The LFS street tires lose more grip due to temperature when sliding around than a real LOCKED street tire does. That's locked, as in one small piece of rubber being cooked off, liquified, melted away with no chance to cool through a rotation of the wheel. Yet that has more grip than a street tire here that's maybe 10-20 deg C above the "optimal temp."
For sim racing (not-drifting) people want the effect of temperature effecting grip so they can play around with the setup to try to optimize things. That works just fine in LFS. However, it kills drifters and quite frankly is not right in that situation.
Again, the rate at which the tires heat up was not my point. You zeroed in on one little comment I made and somehow missed the majority and meat of my discussion, which was about the amount of grip the tires lost after they DID heat up.
So, I'll try this one more time:
Drifters in LFS need a tire that loses about as much grip in reality due to temperature as a real tire does. Who cares what the temperature is at the end of that or how quickly it heats up? It will heat more or less to an equilibrium temperature at some point and stay there lap after lap. At that temperature, on a street tire the grip should not be some 70% of the "optimal temperature."
My publisher ran a Donkervoort for a few years on a European championship. One of his training days consisted of several hours of full, opposite lock, high speed drifting. Never did he discuss any significant (or even noticable) loss of grip because the tires got too hot, and that was on racing slicks that are a lot more sensitive to temperature than street tires are.
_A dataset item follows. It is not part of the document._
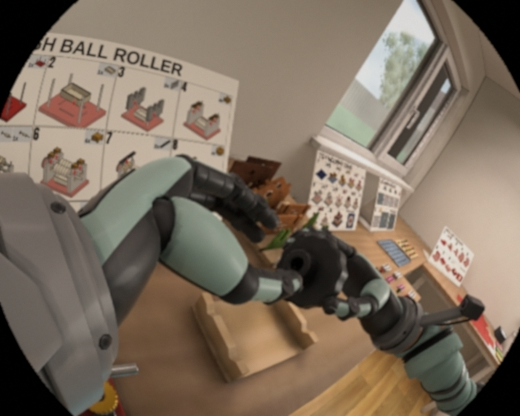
Drifters don't need some special "drift tires." They just need street tires that act more like real ones do.
I'm not even going to start talking about tire wear and what really happens there
Anyway, enough from me on this topic. Have at it, guys.
I don't recall saying there was such a thing as a drift tire in my posts.
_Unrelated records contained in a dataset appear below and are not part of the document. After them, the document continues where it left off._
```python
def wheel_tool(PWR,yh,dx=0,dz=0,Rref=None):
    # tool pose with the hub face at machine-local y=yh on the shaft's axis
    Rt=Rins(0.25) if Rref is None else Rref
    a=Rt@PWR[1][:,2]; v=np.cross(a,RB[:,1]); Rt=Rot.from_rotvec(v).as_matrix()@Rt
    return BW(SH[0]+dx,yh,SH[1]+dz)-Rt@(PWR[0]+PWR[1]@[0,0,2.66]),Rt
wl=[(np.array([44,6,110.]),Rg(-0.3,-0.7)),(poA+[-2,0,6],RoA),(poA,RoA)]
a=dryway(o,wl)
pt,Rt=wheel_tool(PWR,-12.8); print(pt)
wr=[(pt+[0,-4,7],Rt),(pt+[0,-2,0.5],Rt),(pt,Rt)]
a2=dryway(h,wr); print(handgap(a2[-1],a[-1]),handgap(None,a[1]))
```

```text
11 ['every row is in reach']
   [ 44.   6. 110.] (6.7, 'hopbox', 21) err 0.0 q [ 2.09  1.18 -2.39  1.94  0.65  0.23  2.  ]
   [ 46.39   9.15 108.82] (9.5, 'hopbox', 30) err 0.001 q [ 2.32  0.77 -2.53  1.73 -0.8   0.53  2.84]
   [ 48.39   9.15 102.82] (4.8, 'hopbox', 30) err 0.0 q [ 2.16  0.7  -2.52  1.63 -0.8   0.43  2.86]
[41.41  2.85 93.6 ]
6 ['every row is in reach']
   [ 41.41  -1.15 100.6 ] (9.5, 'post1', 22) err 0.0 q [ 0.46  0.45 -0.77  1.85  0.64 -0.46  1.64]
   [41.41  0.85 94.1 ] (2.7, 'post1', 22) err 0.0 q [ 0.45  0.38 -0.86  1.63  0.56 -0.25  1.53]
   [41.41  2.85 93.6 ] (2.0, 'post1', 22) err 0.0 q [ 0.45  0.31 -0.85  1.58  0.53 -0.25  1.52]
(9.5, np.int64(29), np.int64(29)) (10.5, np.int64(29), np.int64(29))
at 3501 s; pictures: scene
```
Anyway, my suggestion is to have a tire in LFS that is more suitable for drifting. Something more like a real road tire that doesn't evaporate and lose all its grip after a minute of sliding the car around, as in something more like a real street tire. This is most likely a matter of creating a new tire data set with some different variables for heating factors and different curves for grip vs. temperature. Your suggestion that rewriting the entire physics engine or any part of it to accomodate this is absurd.
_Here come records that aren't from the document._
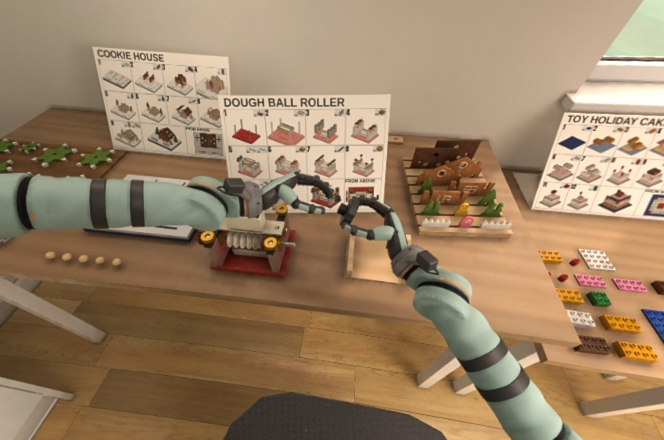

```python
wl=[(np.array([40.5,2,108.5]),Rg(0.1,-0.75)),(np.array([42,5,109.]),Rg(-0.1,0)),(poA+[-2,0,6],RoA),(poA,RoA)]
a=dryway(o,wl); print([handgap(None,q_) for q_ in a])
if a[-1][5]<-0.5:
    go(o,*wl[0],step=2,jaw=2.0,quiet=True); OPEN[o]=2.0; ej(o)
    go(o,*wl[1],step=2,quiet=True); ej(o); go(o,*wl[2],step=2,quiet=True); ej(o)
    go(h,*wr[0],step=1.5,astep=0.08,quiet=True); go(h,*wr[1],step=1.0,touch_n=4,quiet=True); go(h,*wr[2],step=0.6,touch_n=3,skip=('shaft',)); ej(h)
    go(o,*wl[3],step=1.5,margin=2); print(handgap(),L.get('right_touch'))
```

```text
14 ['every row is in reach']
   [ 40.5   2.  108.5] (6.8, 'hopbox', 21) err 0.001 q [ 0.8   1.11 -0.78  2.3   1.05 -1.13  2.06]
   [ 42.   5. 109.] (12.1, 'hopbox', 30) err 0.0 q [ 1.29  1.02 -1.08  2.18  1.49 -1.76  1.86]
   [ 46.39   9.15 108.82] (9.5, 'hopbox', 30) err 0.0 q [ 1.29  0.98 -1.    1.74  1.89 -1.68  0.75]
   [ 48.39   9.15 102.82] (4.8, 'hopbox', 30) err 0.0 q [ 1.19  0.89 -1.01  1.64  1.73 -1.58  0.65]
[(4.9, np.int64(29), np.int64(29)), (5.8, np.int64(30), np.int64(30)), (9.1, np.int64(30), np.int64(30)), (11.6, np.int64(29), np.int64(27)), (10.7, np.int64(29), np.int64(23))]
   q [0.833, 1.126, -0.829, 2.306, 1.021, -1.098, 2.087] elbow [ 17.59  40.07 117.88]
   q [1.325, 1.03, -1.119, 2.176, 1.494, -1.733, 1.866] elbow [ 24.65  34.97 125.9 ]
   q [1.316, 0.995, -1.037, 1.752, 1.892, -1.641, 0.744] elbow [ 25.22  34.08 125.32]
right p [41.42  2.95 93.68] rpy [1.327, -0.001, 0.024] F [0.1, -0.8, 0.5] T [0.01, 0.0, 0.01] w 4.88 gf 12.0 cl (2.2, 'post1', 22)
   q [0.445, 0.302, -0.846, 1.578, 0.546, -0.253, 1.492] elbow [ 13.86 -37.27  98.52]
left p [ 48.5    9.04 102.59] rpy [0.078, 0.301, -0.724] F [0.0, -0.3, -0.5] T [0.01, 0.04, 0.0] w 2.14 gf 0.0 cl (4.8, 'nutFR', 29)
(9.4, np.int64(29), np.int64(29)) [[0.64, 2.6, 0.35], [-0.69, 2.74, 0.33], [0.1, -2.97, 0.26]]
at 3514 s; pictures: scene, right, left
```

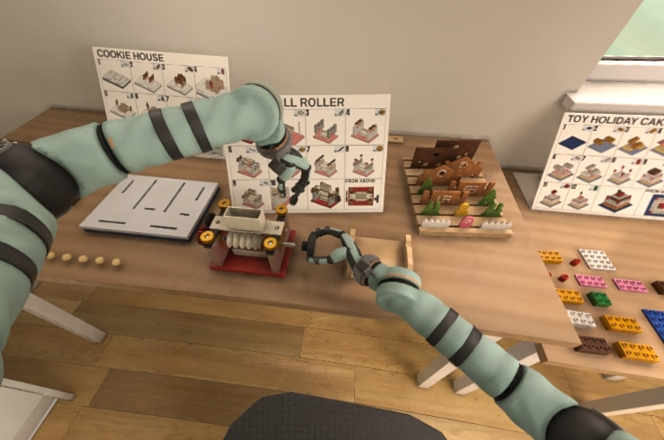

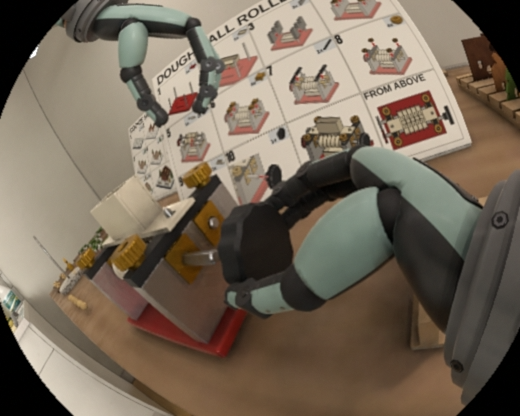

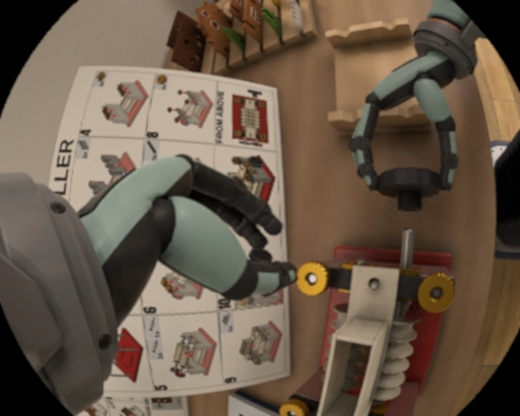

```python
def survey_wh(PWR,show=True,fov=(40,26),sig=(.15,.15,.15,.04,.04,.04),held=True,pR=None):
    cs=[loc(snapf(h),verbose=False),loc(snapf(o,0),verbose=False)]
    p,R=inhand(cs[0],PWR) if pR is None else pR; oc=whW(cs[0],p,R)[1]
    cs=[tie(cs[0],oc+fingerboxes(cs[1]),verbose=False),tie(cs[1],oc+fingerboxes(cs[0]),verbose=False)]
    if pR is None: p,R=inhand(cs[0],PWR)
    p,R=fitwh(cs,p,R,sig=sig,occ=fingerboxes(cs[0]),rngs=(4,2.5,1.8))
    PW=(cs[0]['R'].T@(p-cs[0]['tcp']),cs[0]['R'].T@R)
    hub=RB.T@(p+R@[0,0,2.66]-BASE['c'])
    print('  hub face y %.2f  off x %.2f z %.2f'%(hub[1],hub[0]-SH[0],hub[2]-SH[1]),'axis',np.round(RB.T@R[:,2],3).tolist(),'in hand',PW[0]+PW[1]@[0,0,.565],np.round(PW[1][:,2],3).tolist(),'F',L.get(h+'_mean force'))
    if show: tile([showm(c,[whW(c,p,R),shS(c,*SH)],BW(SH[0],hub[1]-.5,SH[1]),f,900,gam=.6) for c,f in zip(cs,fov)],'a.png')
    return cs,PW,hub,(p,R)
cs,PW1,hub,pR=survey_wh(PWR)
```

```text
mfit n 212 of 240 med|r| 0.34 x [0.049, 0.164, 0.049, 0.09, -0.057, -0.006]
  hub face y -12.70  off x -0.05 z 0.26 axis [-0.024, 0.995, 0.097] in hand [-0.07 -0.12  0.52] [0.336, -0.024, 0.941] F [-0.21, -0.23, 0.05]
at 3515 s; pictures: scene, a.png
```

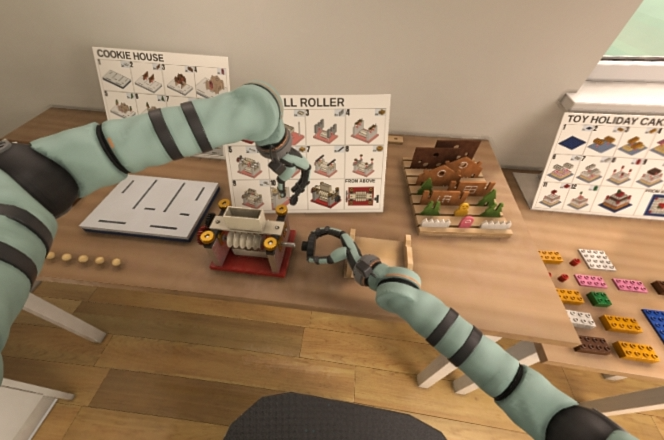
The grip level of such a "real road tire" in relation to the other "LFS road tires" can be debated. I'm not interested enough to worry about it. As I said, I don't drift in LFS. I prefer straight up racing by far. However, I don't see what all the fuss is about in including a tire that has grip/temperature/heat rate characteristics closer to a real street tire than what the tires currently available have. Rest assured all those sorts of curves in all these sims we play are completely made up by the developers rather than having been extracted from any real data, so it would be wise to refrain from believing such a tire is imaginary while the road supers and what-not are accurate in this regard.
As I said, different compounds can work drastically differently. No sim to date approaches the basic heat/grip rubber relationship correctly by any stretch of the imagination, so let's take what we have and make the most of it
Let's have a set of tires that aren't nearly as effected by heat/wear as in LFS, that's all. There are indeed real tires that work that way. They're sitting on your car at home right now. Are they "drift tires?" Nope. Never said they were.